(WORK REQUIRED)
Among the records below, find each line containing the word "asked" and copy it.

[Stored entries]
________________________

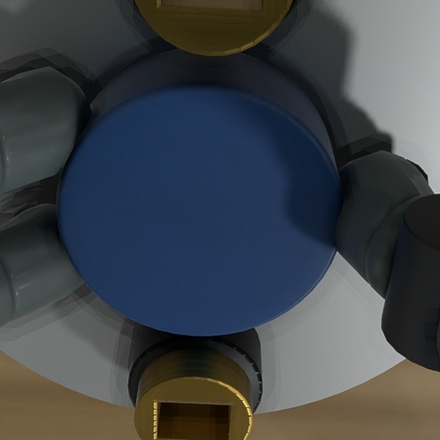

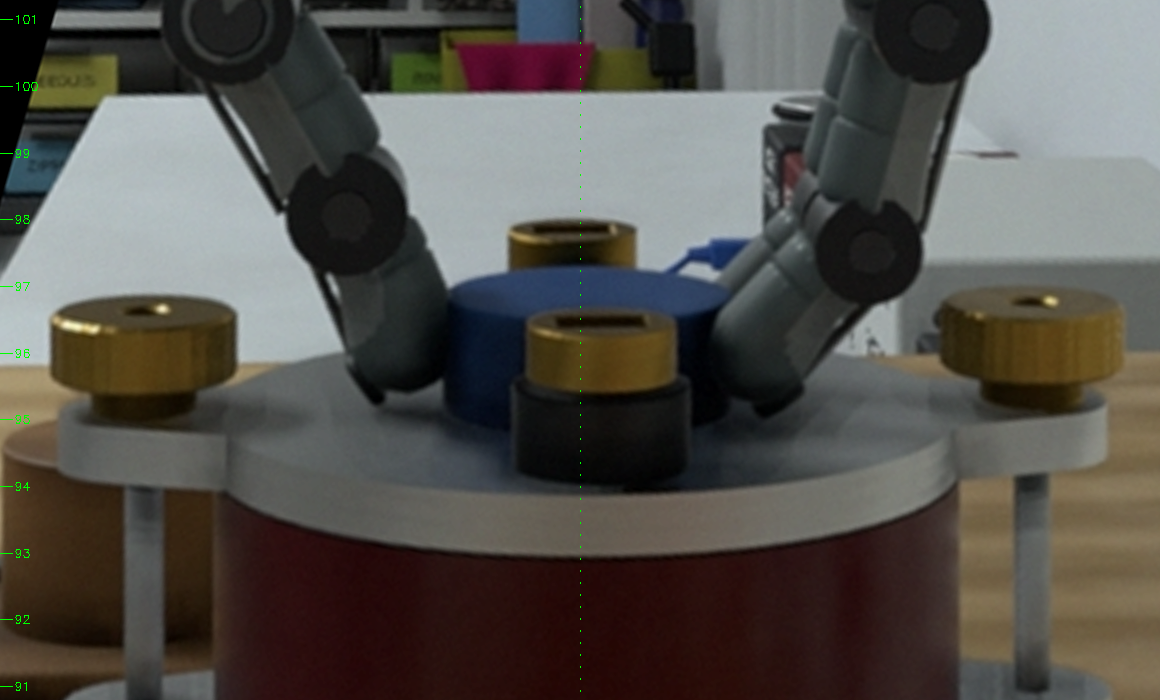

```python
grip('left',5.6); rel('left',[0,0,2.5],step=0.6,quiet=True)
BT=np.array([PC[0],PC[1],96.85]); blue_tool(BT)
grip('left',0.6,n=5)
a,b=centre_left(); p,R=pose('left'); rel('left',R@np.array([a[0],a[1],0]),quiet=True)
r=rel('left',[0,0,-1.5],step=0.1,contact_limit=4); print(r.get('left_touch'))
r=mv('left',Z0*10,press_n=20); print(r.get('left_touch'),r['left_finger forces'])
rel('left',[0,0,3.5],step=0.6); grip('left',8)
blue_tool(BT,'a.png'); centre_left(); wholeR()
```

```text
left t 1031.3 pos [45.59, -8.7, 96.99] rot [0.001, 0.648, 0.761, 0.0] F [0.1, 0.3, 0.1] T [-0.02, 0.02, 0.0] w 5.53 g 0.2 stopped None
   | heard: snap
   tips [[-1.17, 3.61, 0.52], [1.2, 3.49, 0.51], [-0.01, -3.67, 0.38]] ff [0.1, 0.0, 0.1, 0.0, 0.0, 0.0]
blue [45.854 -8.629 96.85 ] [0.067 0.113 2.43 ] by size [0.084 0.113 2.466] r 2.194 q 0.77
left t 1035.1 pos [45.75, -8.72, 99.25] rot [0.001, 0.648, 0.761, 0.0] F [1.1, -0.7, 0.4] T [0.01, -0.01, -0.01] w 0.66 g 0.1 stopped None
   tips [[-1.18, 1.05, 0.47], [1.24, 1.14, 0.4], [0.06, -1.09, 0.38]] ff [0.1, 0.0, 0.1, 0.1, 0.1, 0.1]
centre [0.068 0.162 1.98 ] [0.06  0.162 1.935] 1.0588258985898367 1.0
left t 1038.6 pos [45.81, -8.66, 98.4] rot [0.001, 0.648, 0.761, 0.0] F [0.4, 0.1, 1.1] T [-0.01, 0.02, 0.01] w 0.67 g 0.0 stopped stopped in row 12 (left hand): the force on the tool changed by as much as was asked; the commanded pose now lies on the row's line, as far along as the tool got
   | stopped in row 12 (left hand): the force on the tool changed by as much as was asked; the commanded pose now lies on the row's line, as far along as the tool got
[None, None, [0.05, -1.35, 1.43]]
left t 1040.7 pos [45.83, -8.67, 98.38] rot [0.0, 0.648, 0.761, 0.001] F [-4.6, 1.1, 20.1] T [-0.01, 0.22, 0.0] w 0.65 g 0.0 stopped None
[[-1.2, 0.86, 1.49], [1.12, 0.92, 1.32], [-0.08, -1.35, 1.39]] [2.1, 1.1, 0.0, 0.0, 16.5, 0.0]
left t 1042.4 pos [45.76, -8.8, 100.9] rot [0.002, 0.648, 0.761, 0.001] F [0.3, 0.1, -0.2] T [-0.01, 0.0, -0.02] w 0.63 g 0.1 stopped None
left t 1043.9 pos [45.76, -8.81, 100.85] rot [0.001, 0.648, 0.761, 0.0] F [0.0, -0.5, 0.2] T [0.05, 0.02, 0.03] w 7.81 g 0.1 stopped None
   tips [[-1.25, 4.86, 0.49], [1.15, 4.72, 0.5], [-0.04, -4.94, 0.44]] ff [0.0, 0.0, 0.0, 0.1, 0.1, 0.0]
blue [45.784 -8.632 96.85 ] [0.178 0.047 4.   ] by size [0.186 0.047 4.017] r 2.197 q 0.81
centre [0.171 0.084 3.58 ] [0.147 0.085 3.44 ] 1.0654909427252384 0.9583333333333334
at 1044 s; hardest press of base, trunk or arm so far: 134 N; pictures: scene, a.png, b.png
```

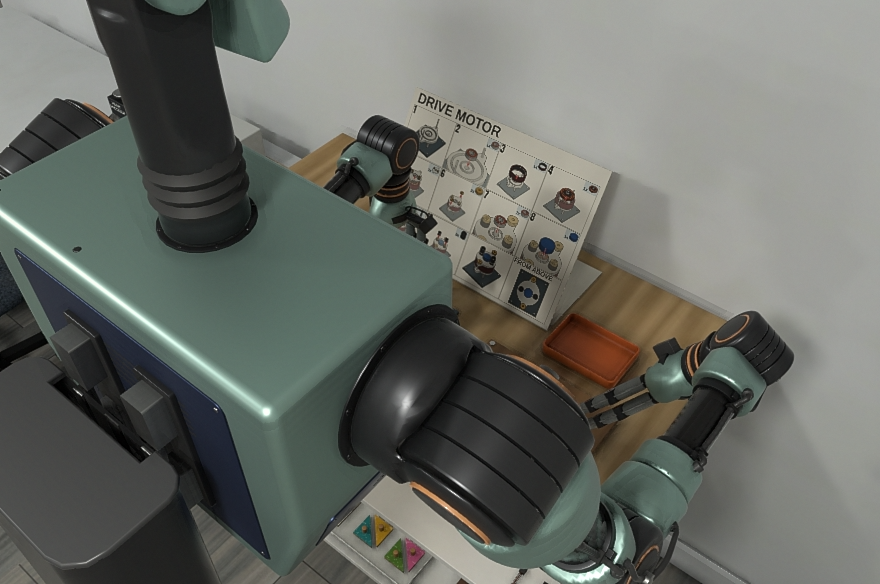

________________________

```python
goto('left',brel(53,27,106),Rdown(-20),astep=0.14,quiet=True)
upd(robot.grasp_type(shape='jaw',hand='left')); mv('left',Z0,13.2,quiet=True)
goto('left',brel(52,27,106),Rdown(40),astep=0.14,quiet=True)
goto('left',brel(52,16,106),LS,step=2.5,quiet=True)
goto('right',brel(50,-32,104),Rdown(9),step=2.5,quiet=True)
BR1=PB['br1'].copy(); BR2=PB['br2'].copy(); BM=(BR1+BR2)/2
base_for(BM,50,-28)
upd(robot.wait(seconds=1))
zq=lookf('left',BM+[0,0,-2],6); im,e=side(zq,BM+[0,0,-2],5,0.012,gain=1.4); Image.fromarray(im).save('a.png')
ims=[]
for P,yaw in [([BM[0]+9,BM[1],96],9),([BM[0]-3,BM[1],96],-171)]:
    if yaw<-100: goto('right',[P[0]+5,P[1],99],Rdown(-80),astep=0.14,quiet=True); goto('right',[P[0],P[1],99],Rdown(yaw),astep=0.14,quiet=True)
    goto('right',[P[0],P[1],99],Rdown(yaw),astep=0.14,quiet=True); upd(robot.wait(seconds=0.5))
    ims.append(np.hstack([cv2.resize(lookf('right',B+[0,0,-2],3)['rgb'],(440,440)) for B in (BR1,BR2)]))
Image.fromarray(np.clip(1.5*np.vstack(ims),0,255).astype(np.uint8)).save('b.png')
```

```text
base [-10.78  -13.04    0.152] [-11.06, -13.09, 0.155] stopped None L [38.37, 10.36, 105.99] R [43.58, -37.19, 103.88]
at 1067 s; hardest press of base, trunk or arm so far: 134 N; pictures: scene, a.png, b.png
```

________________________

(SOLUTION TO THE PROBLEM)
left t 1038.6 pos [45.81, -8.66, 98.4] rot [0.001, 0.648, 0.761, 0.0] F [0.4, 0.1, 1.1] T [-0.01, 0.02, 0.01] w 0.67 g 0.0 stopped stopped in row 12 (left hand): the force on the tool changed by as much as was asked; the commanded pose now lies on the row's line, as far along as the tool got
   | stopped in row 12 (left hand): the force on the tool changed by as much as was asked; the commanded pose now lies on the row's line, as far along as the tool got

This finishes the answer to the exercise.